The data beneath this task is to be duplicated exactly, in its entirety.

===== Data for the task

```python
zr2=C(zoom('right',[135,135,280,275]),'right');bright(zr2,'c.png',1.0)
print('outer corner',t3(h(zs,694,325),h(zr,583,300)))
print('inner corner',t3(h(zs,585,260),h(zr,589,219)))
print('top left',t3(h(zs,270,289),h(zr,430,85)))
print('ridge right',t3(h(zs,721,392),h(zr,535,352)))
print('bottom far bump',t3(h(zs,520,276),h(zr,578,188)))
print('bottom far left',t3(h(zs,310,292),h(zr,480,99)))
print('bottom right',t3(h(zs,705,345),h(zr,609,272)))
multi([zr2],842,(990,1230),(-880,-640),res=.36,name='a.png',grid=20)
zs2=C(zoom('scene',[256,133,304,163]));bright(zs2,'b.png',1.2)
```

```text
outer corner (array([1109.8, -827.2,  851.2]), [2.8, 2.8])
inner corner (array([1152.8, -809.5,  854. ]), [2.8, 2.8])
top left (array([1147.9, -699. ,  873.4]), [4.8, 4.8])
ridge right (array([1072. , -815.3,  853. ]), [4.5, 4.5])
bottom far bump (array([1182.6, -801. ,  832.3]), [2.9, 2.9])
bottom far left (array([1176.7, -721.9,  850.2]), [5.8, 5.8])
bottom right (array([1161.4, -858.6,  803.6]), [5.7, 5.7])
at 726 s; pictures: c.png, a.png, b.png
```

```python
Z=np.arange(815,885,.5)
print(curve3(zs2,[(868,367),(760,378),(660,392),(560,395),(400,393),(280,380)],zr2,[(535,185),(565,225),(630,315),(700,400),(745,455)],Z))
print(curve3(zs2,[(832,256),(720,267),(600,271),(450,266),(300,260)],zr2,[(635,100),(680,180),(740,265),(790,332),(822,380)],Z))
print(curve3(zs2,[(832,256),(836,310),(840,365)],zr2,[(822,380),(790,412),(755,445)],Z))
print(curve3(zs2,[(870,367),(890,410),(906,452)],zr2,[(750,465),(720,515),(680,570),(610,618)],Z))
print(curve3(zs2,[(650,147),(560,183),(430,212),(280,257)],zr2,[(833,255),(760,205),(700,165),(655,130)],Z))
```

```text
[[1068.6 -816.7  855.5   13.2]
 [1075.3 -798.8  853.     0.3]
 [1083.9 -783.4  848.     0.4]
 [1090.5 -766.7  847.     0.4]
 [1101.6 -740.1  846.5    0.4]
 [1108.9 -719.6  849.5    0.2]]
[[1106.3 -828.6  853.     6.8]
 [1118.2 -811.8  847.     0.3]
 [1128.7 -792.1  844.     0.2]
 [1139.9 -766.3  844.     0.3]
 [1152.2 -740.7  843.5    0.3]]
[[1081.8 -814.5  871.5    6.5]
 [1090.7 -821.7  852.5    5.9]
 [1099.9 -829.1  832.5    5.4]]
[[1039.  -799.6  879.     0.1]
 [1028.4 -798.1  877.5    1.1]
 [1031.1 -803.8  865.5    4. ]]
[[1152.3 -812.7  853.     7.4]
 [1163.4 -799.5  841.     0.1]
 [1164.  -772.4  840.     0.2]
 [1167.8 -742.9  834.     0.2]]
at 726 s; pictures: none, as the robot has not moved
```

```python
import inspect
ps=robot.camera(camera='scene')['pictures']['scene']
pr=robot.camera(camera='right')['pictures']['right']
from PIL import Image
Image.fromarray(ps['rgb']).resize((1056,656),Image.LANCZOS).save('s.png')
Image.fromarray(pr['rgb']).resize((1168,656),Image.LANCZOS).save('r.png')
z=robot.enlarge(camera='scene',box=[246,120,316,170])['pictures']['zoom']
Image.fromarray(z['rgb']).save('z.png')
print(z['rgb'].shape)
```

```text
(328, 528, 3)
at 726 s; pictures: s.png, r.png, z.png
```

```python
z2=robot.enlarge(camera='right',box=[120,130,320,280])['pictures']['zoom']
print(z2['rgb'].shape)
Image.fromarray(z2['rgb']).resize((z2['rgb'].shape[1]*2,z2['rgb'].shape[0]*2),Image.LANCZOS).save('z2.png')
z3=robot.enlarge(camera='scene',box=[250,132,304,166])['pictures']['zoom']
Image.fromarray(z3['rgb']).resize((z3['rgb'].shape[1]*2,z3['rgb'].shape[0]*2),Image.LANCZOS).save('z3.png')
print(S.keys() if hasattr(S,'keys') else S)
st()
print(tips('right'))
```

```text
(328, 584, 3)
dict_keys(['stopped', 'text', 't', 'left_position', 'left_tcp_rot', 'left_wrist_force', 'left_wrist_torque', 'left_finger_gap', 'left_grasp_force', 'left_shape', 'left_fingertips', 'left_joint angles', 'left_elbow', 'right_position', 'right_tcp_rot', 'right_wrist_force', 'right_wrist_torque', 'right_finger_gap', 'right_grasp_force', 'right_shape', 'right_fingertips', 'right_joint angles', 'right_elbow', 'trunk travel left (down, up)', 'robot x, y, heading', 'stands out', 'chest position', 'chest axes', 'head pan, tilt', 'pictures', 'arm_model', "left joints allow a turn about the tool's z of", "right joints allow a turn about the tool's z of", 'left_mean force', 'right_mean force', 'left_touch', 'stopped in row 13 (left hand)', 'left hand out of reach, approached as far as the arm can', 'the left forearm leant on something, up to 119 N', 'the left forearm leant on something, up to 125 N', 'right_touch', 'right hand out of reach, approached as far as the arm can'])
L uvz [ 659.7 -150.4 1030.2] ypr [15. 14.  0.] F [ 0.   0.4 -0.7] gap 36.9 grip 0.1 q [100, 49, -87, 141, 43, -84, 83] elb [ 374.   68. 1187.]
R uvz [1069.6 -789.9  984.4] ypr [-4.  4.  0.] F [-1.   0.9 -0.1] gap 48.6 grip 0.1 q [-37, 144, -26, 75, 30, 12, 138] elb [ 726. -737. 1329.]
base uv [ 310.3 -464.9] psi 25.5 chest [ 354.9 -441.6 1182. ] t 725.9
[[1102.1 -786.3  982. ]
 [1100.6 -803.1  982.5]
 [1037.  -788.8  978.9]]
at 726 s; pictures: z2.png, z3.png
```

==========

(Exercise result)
```python
zr2=C(zoom('right',[135,135,280,275]),'right');bright(zr2,'c.png',1.0)
print('outer corner',t3(h(zs,694,325),h(zr,583,300)))
print('inner corner',t3(h(zs,585,260),h(zr,589,219)))
print('top left',t3(h(zs,270,289),h(zr,430,85)))
print('ridge right',t3(h(zs,721,392),h(zr,535,352)))
print('bottom far bump',t3(h(zs,520,276),h(zr,578,188)))
print('bottom far left',t3(h(zs,310,292),h(zr,480,99)))
print('bottom right',t3(h(zs,705,345),h(zr,609,272)))
multi([zr2],842,(990,1230),(-880,-640),res=.36,name='a.png',grid=20)
zs2=C(zoom('scene',[256,133,304,163]));bright(zs2,'b.png',1.2)
```

```text
outer corner (array([1109.8, -827.2,  851.2]), [2.8, 2.8])
inner corner (array([1152.8, -809.5,  854. ]), [2.8, 2.8])
top left (array([1147.9, -699. ,  873.4]), [4.8, 4.8])
ridge right (array([1072. , -815.3,  853. ]), [4.5, 4.5])
bottom far bump (array([1182.6, -801. ,  832.3]), [2.9, 2.9])
bottom far left (array([1176.7, -721.9,  850.2]), [5.8, 5.8])
bottom right (array([1161.4, -858.6,  803.6]), [5.7, 5.7])
at 726 s; pictures: c.png, a.png, b.png
```

```python
Z=np.arange(815,885,.5)
print(curve3(zs2,[(868,367),(760,378),(660,392),(560,395),(400,393),(280,380)],zr2,[(535,185),(565,225),(630,315),(700,400),(745,455)],Z))
print(curve3(zs2,[(832,256),(720,267),(600,271),(450,266),(300,260)],zr2,[(635,100),(680,180),(740,265),(790,332),(822,380)],Z))
print(curve3(zs2,[(832,256),(836,310),(840,365)],zr2,[(822,380),(790,412),(755,445)],Z))
print(curve3(zs2,[(870,367),(890,410),(906,452)],zr2,[(750,465),(720,515),(680,570),(610,618)],Z))
print(curve3(zs2,[(650,147),(560,183),(430,212),(280,257)],zr2,[(833,255),(760,205),(700,165),(655,130)],Z))
```

```text
[[1068.6 -816.7  855.5   13.2]
 [1075.3 -798.8  853.     0.3]
 [1083.9 -783.4  848.     0.4]
 [1090.5 -766.7  847.     0.4]
 [1101.6 -740.1  846.5    0.4]
 [1108.9 -719.6  849.5    0.2]]
[[1106.3 -828.6  853.     6.8]
 [1118.2 -811.8  847.     0.3]
 [1128.7 -792.1  844.     0.2]
 [1139.9 -766.3  844.     0.3]
 [1152.2 -740.7  843.5    0.3]]
[[1081.8 -814.5  871.5    6.5]
 [1090.7 -821.7  852.5    5.9]
 [1099.9 -829.1  832.5    5.4]]
[[1039.  -799.6  879.     0.1]
 [1028.4 -798.1  877.5    1.1]
 [1031.1 -803.8  865.5    4. ]]
[[1152.3 -812.7  853.     7.4]
 [1163.4 -799.5  841.     0.1]
 [1164.  -772.4  840.     0.2]
 [1167.8 -742.9  834.     0.2]]
at 726 s; pictures: none, as the robot has not moved
```

```python
import inspect
ps=robot.camera(camera='scene')['pictures']['scene']
pr=robot.camera(camera='right')['pictures']['right']
from PIL import Image
Image.fromarray(ps['rgb']).resize((1056,656),Image.LANCZOS).save('s.png')
Image.fromarray(pr['rgb']).resize((1168,656),Image.LANCZOS).save('r.png')
z=robot.enlarge(camera='scene',box=[246,120,316,170])['pictures']['zoom']
Image.fromarray(z['rgb']).save('z.png')
print(z['rgb'].shape)
```

```text
(328, 528, 3)
at 726 s; pictures: s.png, r.png, z.png
```

```python
z2=robot.enlarge(camera='right',box=[120,130,320,280])['pictures']['zoom']
print(z2['rgb'].shape)
Image.fromarray(z2['rgb']).resize((z2['rgb'].shape[1]*2,z2['rgb'].shape[0]*2),Image.LANCZOS).save('z2.png')
z3=robot.enlarge(camera='scene',box=[250,132,304,166])['pictures']['zoom']
Image.fromarray(z3['rgb']).resize((z3['rgb'].shape[1]*2,z3['rgb'].shape[0]*2),Image.LANCZOS).save('z3.png')
print(S.keys() if hasattr(S,'keys') else S)
st()
print(tips('right'))
```

```text
(328, 584, 3)
dict_keys(['stopped', 'text', 't', 'left_position', 'left_tcp_rot', 'left_wrist_force', 'left_wrist_torque', 'left_finger_gap', 'left_grasp_force', 'left_shape', 'left_fingertips', 'left_joint angles', 'left_elbow', 'right_position', 'right_tcp_rot', 'right_wrist_force', 'right_wrist_torque', 'right_finger_gap', 'right_grasp_force', 'right_shape', 'right_fingertips', 'right_joint angles', 'right_elbow', 'trunk travel left (down, up)', 'robot x, y, heading', 'stands out', 'chest position', 'chest axes', 'head pan, tilt', 'pictures', 'arm_model', "left joints allow a turn about the tool's z of", "right joints allow a turn about the tool's z of", 'left_mean force', 'right_mean force', 'left_touch', 'stopped in row 13 (left hand)', 'left hand out of reach, approached as far as the arm can', 'the left forearm leant on something, up to 119 N', 'the left forearm leant on something, up to 125 N', 'right_touch', 'right hand out of reach, approached as far as the arm can'])
L uvz [ 659.7 -150.4 1030.2] ypr [15. 14.  0.] F [ 0.   0.4 -0.7] gap 36.9 grip 0.1 q [100, 49, -87, 141, 43, -84, 83] elb [ 374.   68. 1187.]
R uvz [1069.6 -789.9  984.4] ypr [-4.  4.  0.] F [-1.   0.9 -0.1] gap 48.6 grip 0.1 q [-37, 144, -26, 75, 30, 12, 138] elb [ 726. -737. 1329.]
base uv [ 310.3 -464.9] psi 25.5 chest [ 354.9 -441.6 1182. ] t 725.9
[[1102.1 -786.3  982. ]
 [1100.6 -803.1  982.5]
 [1037.  -788.8  978.9]]
at 726 s; pictures: z2.png, z3.png
```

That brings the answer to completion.